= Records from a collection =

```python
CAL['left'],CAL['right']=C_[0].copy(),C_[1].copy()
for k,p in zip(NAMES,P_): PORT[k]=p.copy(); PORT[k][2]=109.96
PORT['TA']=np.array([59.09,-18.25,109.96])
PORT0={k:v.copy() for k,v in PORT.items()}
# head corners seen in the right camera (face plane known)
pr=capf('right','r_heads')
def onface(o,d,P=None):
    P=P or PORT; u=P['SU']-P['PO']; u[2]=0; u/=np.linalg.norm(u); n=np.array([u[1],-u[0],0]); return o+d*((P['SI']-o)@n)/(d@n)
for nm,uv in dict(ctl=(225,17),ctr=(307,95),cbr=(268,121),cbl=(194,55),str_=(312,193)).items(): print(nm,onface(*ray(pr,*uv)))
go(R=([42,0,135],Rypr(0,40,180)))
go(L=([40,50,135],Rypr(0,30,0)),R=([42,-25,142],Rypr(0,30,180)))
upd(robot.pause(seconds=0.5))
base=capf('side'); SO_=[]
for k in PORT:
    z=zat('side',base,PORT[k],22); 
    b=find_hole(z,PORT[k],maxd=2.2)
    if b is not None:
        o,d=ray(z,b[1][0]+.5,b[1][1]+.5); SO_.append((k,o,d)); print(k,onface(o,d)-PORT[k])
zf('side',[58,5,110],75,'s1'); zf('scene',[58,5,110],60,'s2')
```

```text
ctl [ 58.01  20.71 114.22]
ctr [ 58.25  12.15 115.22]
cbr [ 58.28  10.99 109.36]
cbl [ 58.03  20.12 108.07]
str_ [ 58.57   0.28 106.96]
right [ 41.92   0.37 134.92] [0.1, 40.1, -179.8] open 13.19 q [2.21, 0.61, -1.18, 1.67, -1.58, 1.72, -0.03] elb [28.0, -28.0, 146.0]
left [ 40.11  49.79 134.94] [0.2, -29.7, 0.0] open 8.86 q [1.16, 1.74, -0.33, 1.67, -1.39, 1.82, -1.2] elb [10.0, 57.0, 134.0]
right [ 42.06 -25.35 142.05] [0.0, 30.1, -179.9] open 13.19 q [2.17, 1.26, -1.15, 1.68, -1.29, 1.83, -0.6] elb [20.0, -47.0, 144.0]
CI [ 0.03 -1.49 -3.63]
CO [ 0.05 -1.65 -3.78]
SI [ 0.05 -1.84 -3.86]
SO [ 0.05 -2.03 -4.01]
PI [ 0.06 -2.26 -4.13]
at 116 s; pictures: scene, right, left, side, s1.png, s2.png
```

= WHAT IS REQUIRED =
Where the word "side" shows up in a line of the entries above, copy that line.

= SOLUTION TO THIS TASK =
base=capf('side'); SO_=[]
    z=zat('side',base,PORT[k],22); 
zf('side',[58,5,110],75,'s1'); zf('scene',[58,5,110],60,'s2')
at 116 s; pictures: scene, right, left, side, s1.png, s2.png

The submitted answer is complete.